宮沢賢治。 この名前を聞いただけで、わたしはこころの中が引き締まったり、
じぶんのいまの姿を、見つめ直す気持ちにさせてくれるひとだ。

彼ほど<純粋なたましい>を持った日本人は、いないと思う。

「千夜千冊」を書き上げた松岡正剛は、彼の詩を読んで、慟哭した。
正剛は、彼を「“幻想月界王子”」とも呼んでいる。 なんて素敵な名前だろう!。

「『春と修羅』は日本人が到達した近代詩集のなかで、最も高みに近づいたものではなかったか。

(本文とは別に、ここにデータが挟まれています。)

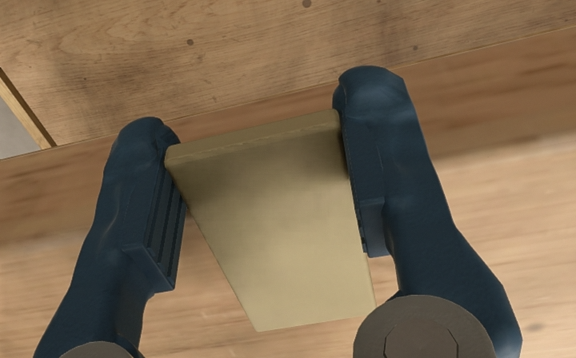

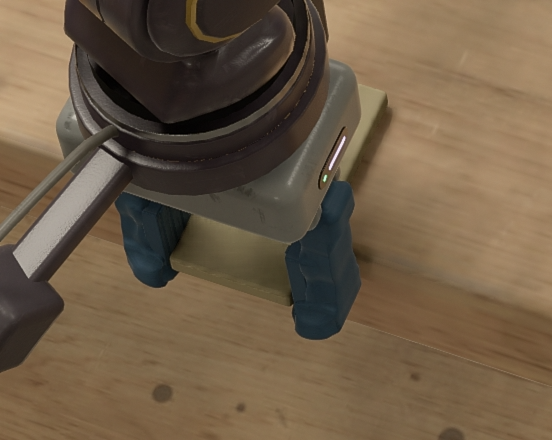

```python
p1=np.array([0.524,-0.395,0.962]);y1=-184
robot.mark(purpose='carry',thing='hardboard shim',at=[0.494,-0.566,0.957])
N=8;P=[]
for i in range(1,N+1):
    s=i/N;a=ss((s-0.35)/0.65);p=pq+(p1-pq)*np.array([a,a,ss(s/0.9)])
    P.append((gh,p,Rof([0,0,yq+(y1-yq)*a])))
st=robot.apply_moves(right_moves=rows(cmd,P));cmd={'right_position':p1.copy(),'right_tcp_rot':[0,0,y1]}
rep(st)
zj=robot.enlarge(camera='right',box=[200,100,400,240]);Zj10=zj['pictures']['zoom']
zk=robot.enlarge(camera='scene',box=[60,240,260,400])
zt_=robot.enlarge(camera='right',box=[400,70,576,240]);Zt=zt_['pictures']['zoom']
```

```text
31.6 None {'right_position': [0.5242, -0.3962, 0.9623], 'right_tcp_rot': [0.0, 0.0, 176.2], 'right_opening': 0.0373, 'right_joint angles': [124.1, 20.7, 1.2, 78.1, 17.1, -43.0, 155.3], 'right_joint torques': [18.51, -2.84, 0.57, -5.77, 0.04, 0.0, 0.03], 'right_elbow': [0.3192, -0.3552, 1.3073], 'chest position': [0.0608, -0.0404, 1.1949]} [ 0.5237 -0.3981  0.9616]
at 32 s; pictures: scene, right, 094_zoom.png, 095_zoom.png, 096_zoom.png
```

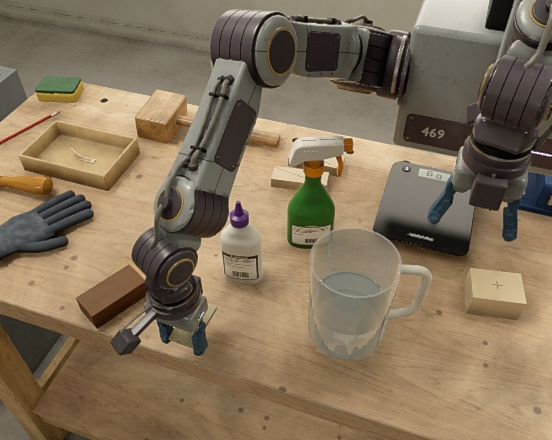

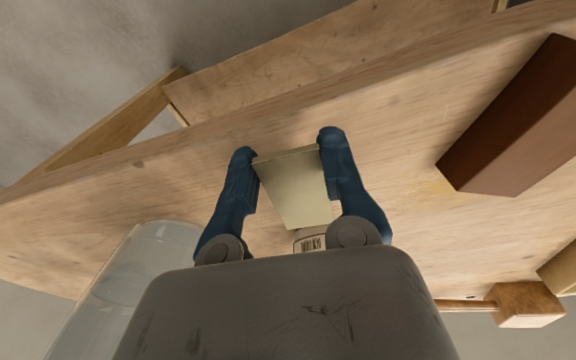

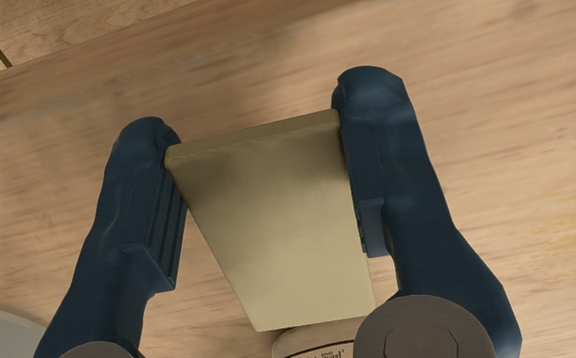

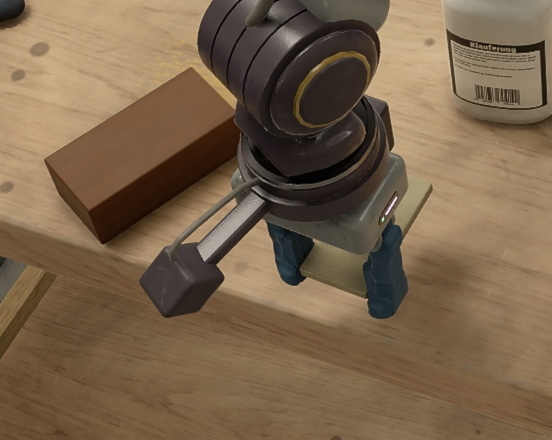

」
これだから、わたしは、松岡正剛を尊敬している。

「銀河鉄道の夜」を読んでいると、涙が出てくるんだ。
ここでは、彼の思想をよく表す、わたしが最も愛する詩を紹介したい。

宮沢賢治は、<永遠の少年>なんだ。
そのこころが、いまの時代に必要とされ、求められていると思っている。 


★「農民芸術論網要」「序論」より

「世界が全体幸福にならない内は、個人の幸福はあり得ない。

自我の意識は、個人から集団 社会 宇宙へと次第に進化する

新たな時代は、世界が一つの意識になり生物となる方向にある

正しく強く生きることは、銀河系を自らの中に意識して これに応じていくことである

我らは、世界の誠の幸福を索ねよう  求道すでに道である」


「世界が全体幸福にならない内は、個人の幸福はあり得ない。」
ここまで、考えた賢治。 このこころが、いまあるのか。
すべてのひとたちの幸せを、こころから望んだ賢治。


★「雨ニモマケズ」 (一部抜粋)

「雨にも負けず 風にも負けず 雪にも夏の暑さにも負けぬ

丈夫なからだをもち 慾はなく 決して怒らず いつも静かに笑っている

野原の松の林の陰の 小さな萱ぶきの小屋にいて

東に病気の子供あれば 行って看病してやり

西に疲れた母あれば 行ってその稲の束を負い

南に死にそうな人あれば 行ってこわがらなくてもいいといい

北に喧嘩や訴訟があれば つまらないからやめろといい

みんなにでくのぼーと呼ばれ 褒められもせず 苦にもされず

そういうものにわたしはなりたい」


読んでいると、胸と目頭が熱くなってくる。 幼なごころは、どこにいったんだろう。
いや、わたしのこころにあった。それを教えてくれたのは、賢治だ。

あなたにも、幼なごころと慈しみのこころがあるだろう。
そのこころが、拡がっていけば、世界のひとたちが幸せになるだろう。そう、信じたいんだ。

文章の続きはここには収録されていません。